All photos by Colin Tonks
In the railway arches under Peckham Rye station, there's another noise ringing out alongside the clanking and squealing of trains passing by. It's a sound you just don't expect to hear in London, and one you won't hear anywhere else in the capital — the clanging and hammering of blades being made in a forge.
Blenheim Forge is getting foodies rather excited with its high quality cooking knives, all of which are carefully hand-made in the arches on Blenheim Grove — with the wood in the handles often being foraged from nearby parks and a churchyard.

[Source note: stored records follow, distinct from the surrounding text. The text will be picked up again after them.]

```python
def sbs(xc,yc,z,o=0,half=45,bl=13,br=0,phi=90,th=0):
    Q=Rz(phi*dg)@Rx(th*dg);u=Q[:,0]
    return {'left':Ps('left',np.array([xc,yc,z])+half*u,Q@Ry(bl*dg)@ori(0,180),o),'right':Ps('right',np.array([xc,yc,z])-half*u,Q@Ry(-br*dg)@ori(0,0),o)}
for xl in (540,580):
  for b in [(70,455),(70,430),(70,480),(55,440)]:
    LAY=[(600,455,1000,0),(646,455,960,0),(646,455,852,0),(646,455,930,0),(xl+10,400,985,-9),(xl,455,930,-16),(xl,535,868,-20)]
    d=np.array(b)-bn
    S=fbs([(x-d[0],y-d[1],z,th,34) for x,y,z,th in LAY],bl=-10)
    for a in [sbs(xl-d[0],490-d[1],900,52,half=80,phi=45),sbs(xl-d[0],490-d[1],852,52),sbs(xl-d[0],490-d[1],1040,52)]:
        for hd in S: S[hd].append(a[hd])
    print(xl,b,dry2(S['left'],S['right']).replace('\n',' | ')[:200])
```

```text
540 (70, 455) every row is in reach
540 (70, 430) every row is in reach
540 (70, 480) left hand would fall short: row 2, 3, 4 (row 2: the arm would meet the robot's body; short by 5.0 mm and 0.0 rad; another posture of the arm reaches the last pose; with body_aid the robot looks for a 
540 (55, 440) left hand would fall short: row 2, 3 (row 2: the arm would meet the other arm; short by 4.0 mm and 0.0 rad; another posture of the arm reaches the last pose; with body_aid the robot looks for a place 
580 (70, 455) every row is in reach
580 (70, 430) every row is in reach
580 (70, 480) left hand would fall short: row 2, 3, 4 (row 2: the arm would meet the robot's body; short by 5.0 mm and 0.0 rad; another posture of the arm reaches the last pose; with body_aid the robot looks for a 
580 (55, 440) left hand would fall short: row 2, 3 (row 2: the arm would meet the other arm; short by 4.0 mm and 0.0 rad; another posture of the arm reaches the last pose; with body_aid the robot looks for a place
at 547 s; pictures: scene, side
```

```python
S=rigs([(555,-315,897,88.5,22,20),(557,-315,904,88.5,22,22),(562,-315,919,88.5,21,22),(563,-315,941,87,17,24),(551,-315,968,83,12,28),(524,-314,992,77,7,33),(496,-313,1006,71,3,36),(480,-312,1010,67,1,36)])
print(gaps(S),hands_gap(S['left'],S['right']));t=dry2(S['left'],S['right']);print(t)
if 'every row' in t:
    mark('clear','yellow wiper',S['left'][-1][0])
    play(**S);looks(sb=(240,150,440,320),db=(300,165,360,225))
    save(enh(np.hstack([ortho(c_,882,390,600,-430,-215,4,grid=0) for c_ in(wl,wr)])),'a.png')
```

There's high demand for the implements, and a pretty long waiting list — thanks in part to news getting around by word-of-mouth, but also because everything is hand-made (the forge turns out just four or five blades a week).
The fledgling obsession-becomes-business started as a hobby of friends Jon Warshawsky and James Ross-Harris. James, an experienced furniture and metal-worker, tells Londonist their passion started when they made a blade as a bit of fun one weekend: "Damascus steel has a reputation as being one of the most difficult blacksmithing techniques there is, so we decided to give it a go."
To their surprise, their first attempt was a real success.
"We thought we were naturals at it, and decided to make another," says James. "It was a disaster."
Their initial fluke led to a year of spending weekends trying to make a high quality blade. A year of trial and error, tweaking the temperature and the atmosphere inside the forge. "It's vital to control these two factors," James explains, "a tiny variation in either can ruin the metal."
Finally perfecting the technique ignited a burst of inspiration sparks and — joined by new recruit Rich Warner — the group have been dedicating most of their weekends to research and development: using different types of metal and trying out alternate types of blade. Right now there are two types available: Laminated Blue Paper Steel and Pattern Welded, but they're planning to make a straight razor in the near future.
Taking between 20-30 hours to make, all the knives are differentially tempered to create an extremely hard edge and flexible spine, allowing for highly controlled, yet powerful cutting. They are finished by hand and sharpened on Japanese water stones.
But it's not just the quality that is driving up demand, the changing profile of Peckham residents is also benefitting the trio. As well as chefs — who are buying the knives for use in their own homes rather than taking them to work — there's a lot of interest from the type of people who care about where their food comes from, and want to prepare it with locally-sourced tools too. Plus, they have the money for them (the knives cost £80-£350).
Despite rapidly growing demand, the trio refuses to speed up production by automating any part of the process. It's part of the charm of Blenheim Forge, which, as word continues to spread, will only see its waiting list grow. The ancient sounds of the forge seem likely to complement the steel-on-steel of the railway for years to come.